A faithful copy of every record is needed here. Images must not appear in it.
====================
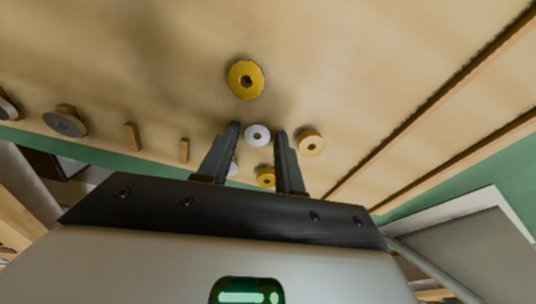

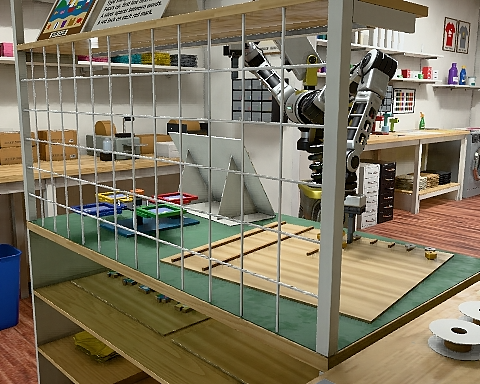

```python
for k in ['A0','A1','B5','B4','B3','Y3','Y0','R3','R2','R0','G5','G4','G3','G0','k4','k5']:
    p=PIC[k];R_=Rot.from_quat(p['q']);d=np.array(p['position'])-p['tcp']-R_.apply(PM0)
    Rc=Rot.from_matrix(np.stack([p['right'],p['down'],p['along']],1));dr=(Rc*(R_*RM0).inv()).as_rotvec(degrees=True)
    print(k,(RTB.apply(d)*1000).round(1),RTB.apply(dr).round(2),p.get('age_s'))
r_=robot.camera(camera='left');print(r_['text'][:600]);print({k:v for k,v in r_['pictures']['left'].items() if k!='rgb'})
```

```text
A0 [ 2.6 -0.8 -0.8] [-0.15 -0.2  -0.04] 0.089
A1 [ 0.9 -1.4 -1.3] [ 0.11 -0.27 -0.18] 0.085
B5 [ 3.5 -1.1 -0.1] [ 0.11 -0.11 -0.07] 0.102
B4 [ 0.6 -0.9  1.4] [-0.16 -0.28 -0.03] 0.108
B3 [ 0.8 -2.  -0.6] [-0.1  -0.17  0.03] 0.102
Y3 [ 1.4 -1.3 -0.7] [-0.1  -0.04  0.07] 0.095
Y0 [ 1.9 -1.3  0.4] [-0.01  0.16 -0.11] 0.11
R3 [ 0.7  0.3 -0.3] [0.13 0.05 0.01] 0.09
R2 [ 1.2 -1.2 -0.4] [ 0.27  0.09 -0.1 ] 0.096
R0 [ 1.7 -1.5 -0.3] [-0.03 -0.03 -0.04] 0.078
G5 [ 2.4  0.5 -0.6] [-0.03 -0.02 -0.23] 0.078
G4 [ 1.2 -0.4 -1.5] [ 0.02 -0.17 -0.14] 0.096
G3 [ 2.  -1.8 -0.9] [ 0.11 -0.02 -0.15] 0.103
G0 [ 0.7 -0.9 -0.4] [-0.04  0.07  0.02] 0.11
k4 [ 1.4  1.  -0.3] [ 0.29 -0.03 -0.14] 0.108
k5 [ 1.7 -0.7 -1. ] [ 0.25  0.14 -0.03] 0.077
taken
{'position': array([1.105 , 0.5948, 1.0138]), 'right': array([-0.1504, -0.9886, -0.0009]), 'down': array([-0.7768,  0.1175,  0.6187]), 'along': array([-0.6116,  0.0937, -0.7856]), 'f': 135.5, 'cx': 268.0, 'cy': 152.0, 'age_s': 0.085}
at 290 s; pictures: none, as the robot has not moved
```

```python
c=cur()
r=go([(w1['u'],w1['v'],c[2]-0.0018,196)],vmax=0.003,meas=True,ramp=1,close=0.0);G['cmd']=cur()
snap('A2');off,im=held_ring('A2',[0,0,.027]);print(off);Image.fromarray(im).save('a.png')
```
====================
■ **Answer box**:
```python
for k in ['A0','A1','B5','B4','B3','Y3','Y0','R3','R2','R0','G5','G4','G3','G0','k4','k5']:
    p=PIC[k];R_=Rot.from_quat(p['q']);d=np.array(p['position'])-p['tcp']-R_.apply(PM0)
    Rc=Rot.from_matrix(np.stack([p['right'],p['down'],p['along']],1));dr=(Rc*(R_*RM0).inv()).as_rotvec(degrees=True)
    print(k,(RTB.apply(d)*1000).round(1),RTB.apply(dr).round(2),p.get('age_s'))
r_=robot.camera(camera='left');print(r_['text'][:600]);print({k:v for k,v in r_['pictures']['left'].items() if k!='rgb'})
```

```text
A0 [ 2.6 -0.8 -0.8] [-0.15 -0.2  -0.04] 0.089
A1 [ 0.9 -1.4 -1.3] [ 0.11 -0.27 -0.18] 0.085
B5 [ 3.5 -1.1 -0.1] [ 0.11 -0.11 -0.07] 0.102
B4 [ 0.6 -0.9  1.4] [-0.16 -0.28 -0.03] 0.108
B3 [ 0.8 -2.  -0.6] [-0.1  -0.17  0.03] 0.102
Y3 [ 1.4 -1.3 -0.7] [-0.1  -0.04  0.07] 0.095
Y0 [ 1.9 -1.3  0.4] [-0.01  0.16 -0.11] 0.11
R3 [ 0.7  0.3 -0.3] [0.13 0.05 0.01] 0.09
R2 [ 1.2 -1.2 -0.4] [ 0.27  0.09 -0.1 ] 0.096
R0 [ 1.7 -1.5 -0.3] [-0.03 -0.03 -0.04] 0.078
G5 [ 2.4  0.5 -0.6] [-0.03 -0.02 -0.23] 0.078
G4 [ 1.2 -0.4 -1.5] [ 0.02 -0.17 -0.14] 0.096
G3 [ 2.  -1.8 -0.9] [ 0.11 -0.02 -0.15] 0.103
G0 [ 0.7 -0.9 -0.4] [-0.04  0.07  0.02] 0.11
k4 [ 1.4  1.  -0.3] [ 0.29 -0.03 -0.14] 0.108
k5 [ 1.7 -0.7 -1. ] [ 0.25  0.14 -0.03] 0.077
taken
{'position': array([1.105 , 0.5948, 1.0138]), 'right': array([-0.1504, -0.9886, -0.0009]), 'down': array([-0.7768,  0.1175,  0.6187]), 'along': array([-0.6116,  0.0937, -0.7856]), 'f': 135.5, 'cx': 268.0, 'cy': 152.0, 'age_s': 0.085}
at 290 s; pictures: none, as the robot has not moved
```

```python
c=cur()
r=go([(w1['u'],w1['v'],c[2]-0.0018,196)],vmax=0.003,meas=True,ramp=1,close=0.0);G['cmd']=cur()
snap('A2');off,im=held_ring('A2',[0,0,.027]);print(off);Image.fromarray(im).save('a.png')
```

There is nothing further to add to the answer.